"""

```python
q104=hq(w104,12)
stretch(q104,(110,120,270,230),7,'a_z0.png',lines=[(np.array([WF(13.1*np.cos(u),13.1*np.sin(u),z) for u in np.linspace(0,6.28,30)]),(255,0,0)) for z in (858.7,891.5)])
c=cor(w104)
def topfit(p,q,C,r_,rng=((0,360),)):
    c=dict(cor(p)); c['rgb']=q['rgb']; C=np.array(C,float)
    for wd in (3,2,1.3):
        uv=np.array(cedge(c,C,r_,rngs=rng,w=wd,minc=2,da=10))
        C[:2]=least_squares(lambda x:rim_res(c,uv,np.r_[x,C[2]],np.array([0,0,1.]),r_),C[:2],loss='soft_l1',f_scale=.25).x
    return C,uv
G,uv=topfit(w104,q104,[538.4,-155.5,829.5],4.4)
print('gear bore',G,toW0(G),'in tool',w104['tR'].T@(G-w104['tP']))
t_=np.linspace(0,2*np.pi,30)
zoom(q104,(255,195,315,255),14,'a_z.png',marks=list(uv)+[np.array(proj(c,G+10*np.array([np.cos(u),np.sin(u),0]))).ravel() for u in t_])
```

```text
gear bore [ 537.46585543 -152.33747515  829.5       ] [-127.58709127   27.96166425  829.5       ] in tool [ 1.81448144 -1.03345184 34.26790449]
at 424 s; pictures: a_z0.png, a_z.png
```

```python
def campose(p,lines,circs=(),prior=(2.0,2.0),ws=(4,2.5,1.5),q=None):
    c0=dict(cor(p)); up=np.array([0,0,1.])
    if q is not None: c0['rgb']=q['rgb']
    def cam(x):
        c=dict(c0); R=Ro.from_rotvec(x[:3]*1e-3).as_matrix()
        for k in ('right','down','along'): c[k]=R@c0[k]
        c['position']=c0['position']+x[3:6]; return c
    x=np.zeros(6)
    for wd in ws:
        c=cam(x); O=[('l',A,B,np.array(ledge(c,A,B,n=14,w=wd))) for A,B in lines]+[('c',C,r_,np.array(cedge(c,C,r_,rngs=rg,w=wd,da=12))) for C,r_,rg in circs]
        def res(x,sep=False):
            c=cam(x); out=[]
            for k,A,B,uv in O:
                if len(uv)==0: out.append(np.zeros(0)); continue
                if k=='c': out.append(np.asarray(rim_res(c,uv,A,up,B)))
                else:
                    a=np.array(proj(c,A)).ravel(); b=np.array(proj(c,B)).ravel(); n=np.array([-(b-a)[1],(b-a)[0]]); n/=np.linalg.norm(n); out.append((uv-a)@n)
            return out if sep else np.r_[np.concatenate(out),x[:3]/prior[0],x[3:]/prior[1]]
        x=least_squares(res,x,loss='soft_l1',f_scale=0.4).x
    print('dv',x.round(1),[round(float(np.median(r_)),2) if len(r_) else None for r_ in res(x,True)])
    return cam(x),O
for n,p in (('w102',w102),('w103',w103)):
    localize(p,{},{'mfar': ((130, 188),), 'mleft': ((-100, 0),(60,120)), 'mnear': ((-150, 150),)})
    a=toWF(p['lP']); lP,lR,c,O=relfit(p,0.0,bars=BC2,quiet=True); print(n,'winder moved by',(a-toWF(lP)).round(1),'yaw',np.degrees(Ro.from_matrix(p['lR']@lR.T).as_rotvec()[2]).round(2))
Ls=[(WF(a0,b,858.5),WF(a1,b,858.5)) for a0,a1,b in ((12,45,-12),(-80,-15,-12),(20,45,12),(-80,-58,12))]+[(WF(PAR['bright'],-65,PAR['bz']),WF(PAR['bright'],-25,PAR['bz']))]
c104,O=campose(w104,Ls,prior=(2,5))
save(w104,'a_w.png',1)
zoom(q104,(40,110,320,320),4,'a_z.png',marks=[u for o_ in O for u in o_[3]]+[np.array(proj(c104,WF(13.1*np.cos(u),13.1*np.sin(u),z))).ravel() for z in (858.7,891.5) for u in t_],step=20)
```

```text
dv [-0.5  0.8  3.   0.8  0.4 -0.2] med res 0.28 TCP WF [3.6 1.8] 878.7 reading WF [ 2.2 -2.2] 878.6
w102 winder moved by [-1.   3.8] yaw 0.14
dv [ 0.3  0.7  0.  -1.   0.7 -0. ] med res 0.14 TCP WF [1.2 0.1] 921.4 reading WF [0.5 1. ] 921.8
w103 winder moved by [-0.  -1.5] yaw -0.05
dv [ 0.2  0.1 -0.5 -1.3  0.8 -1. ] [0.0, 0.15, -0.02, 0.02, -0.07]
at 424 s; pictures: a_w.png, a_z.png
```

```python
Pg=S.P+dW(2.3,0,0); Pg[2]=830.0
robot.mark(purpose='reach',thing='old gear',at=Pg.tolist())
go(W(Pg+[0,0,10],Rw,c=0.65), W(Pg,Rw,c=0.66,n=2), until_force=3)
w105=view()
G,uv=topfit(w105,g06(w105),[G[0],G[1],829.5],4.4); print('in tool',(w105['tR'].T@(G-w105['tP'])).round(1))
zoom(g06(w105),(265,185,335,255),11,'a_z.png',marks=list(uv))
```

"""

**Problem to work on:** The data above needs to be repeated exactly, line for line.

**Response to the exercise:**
```python
q104=hq(w104,12)
stretch(q104,(110,120,270,230),7,'a_z0.png',lines=[(np.array([WF(13.1*np.cos(u),13.1*np.sin(u),z) for u in np.linspace(0,6.28,30)]),(255,0,0)) for z in (858.7,891.5)])
c=cor(w104)
def topfit(p,q,C,r_,rng=((0,360),)):
    c=dict(cor(p)); c['rgb']=q['rgb']; C=np.array(C,float)
    for wd in (3,2,1.3):
        uv=np.array(cedge(c,C,r_,rngs=rng,w=wd,minc=2,da=10))
        C[:2]=least_squares(lambda x:rim_res(c,uv,np.r_[x,C[2]],np.array([0,0,1.]),r_),C[:2],loss='soft_l1',f_scale=.25).x
    return C,uv
G,uv=topfit(w104,q104,[538.4,-155.5,829.5],4.4)
print('gear bore',G,toW0(G),'in tool',w104['tR'].T@(G-w104['tP']))
t_=np.linspace(0,2*np.pi,30)
zoom(q104,(255,195,315,255),14,'a_z.png',marks=list(uv)+[np.array(proj(c,G+10*np.array([np.cos(u),np.sin(u),0]))).ravel() for u in t_])
```

```text
gear bore [ 537.46585543 -152.33747515  829.5       ] [-127.58709127   27.96166425  829.5       ] in tool [ 1.81448144 -1.03345184 34.26790449]
at 424 s; pictures: a_z0.png, a_z.png
```

```python
def campose(p,lines,circs=(),prior=(2.0,2.0),ws=(4,2.5,1.5),q=None):
    c0=dict(cor(p)); up=np.array([0,0,1.])
    if q is not None: c0['rgb']=q['rgb']
    def cam(x):
        c=dict(c0); R=Ro.from_rotvec(x[:3]*1e-3).as_matrix()
        for k in ('right','down','along'): c[k]=R@c0[k]
        c['position']=c0['position']+x[3:6]; return c
    x=np.zeros(6)
    for wd in ws:
        c=cam(x); O=[('l',A,B,np.array(ledge(c,A,B,n=14,w=wd))) for A,B in lines]+[('c',C,r_,np.array(cedge(c,C,r_,rngs=rg,w=wd,da=12))) for C,r_,rg in circs]
        def res(x,sep=False):
            c=cam(x); out=[]
            for k,A,B,uv in O:
                if len(uv)==0: out.append(np.zeros(0)); continue
                if k=='c': out.append(np.asarray(rim_res(c,uv,A,up,B)))
                else:
                    a=np.array(proj(c,A)).ravel(); b=np.array(proj(c,B)).ravel(); n=np.array([-(b-a)[1],(b-a)[0]]); n/=np.linalg.norm(n); out.append((uv-a)@n)
            return out if sep else np.r_[np.concatenate(out),x[:3]/prior[0],x[3:]/prior[1]]
        x=least_squares(res,x,loss='soft_l1',f_scale=0.4).x
    print('dv',x.round(1),[round(float(np.median(r_)),2) if len(r_) else None for r_ in res(x,True)])
    return cam(x),O
for n,p in (('w102',w102),('w103',w103)):
    localize(p,{},{'mfar': ((130, 188),), 'mleft': ((-100, 0),(60,120)), 'mnear': ((-150, 150),)})
    a=toWF(p['lP']); lP,lR,c,O=relfit(p,0.0,bars=BC2,quiet=True); print(n,'winder moved by',(a-toWF(lP)).round(1),'yaw',np.degrees(Ro.from_matrix(p['lR']@lR.T).as_rotvec()[2]).round(2))
Ls=[(WF(a0,b,858.5),WF(a1,b,858.5)) for a0,a1,b in ((12,45,-12),(-80,-15,-12),(20,45,12),(-80,-58,12))]+[(WF(PAR['bright'],-65,PAR['bz']),WF(PAR['bright'],-25,PAR['bz']))]
c104,O=campose(w104,Ls,prior=(2,5))
save(w104,'a_w.png',1)
zoom(q104,(40,110,320,320),4,'a_z.png',marks=[u for o_ in O for u in o_[3]]+[np.array(proj(c104,WF(13.1*np.cos(u),13.1*np.sin(u),z))).ravel() for z in (858.7,891.5) for u in t_],step=20)
```

```text
dv [-0.5  0.8  3.   0.8  0.4 -0.2] med res 0.28 TCP WF [3.6 1.8] 878.7 reading WF [ 2.2 -2.2] 878.6
w102 winder moved by [-1.   3.8] yaw 0.14
dv [ 0.3  0.7  0.  -1.   0.7 -0. ] med res 0.14 TCP WF [1.2 0.1] 921.4 reading WF [0.5 1. ] 921.8
w103 winder moved by [-0.  -1.5] yaw -0.05
dv [ 0.2  0.1 -0.5 -1.3  0.8 -1. ] [0.0, 0.15, -0.02, 0.02, -0.07]
at 424 s; pictures: a_w.png, a_z.png
```

```python
Pg=S.P+dW(2.3,0,0); Pg[2]=830.0
robot.mark(purpose='reach',thing='old gear',at=Pg.tolist())
go(W(Pg+[0,0,10],Rw,c=0.65), W(Pg,Rw,c=0.66,n=2), until_force=3)
w105=view()
G,uv=topfit(w105,g06(w105),[G[0],G[1],829.5],4.4); print('in tool',(w105['tR'].T@(G-w105['tP'])).round(1))
zoom(g06(w105),(265,185,335,255),11,'a_z.png',marks=list(uv))
```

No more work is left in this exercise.